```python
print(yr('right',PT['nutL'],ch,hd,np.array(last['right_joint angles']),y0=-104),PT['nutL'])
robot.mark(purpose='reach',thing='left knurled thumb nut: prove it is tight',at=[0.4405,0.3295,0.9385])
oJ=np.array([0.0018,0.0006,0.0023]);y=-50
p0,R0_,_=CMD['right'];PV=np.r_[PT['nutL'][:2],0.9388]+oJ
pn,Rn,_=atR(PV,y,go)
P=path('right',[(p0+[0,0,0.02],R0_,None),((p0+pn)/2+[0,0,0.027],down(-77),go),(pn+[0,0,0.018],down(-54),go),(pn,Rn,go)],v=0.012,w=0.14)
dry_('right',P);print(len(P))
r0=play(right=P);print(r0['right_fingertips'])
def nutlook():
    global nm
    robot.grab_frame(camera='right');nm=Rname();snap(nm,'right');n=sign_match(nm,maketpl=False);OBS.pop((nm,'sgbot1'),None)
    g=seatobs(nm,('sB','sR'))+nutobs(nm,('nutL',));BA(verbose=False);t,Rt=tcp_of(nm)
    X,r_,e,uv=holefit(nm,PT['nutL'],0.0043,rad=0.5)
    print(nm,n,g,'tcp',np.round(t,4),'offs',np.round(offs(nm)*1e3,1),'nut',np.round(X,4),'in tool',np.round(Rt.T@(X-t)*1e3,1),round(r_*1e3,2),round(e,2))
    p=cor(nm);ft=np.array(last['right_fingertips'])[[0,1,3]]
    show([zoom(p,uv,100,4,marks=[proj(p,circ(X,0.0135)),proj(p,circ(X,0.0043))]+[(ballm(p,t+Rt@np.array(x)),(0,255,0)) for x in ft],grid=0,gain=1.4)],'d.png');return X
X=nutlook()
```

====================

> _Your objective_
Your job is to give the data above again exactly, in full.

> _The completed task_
```python
print(yr('right',PT['nutL'],ch,hd,np.array(last['right_joint angles']),y0=-104),PT['nutL'])
robot.mark(purpose='reach',thing='left knurled thumb nut: prove it is tight',at=[0.4405,0.3295,0.9385])
oJ=np.array([0.0018,0.0006,0.0023]);y=-50
p0,R0_,_=CMD['right'];PV=np.r_[PT['nutL'][:2],0.9388]+oJ
pn,Rn,_=atR(PV,y,go)
P=path('right',[(p0+[0,0,0.02],R0_,None),((p0+pn)/2+[0,0,0.027],down(-77),go),(pn+[0,0,0.018],down(-54),go),(pn,Rn,go)],v=0.012,w=0.14)
dry_('right',P);print(len(P))
r0=play(right=P);print(r0['right_fingertips'])
def nutlook():
    global nm
    robot.grab_frame(camera='right');nm=Rname();snap(nm,'right');n=sign_match(nm,maketpl=False);OBS.pop((nm,'sgbot1'),None)
    g=seatobs(nm,('sB','sR'))+nutobs(nm,('nutL',));BA(verbose=False);t,Rt=tcp_of(nm)
    X,r_,e,uv=holefit(nm,PT['nutL'],0.0043,rad=0.5)
    print(nm,n,g,'tcp',np.round(t,4),'offs',np.round(offs(nm)*1e3,1),'nut',np.round(X,4),'in tool',np.round(Rt.T@(X-t)*1e3,1),round(r_*1e3,2),round(e,2))
    p=cor(nm);ft=np.array(last['right_fingertips'])[[0,1,3]]
    show([zoom(p,uv,100,4,marks=[proj(p,circ(X,0.0135)),proj(p,circ(X,0.0043))]+[(ballm(p,t+Rt@np.array(x)),(0,255,0)) for x in ft],grid=0,gain=1.4)],'d.png');return X
X=nutlook()
```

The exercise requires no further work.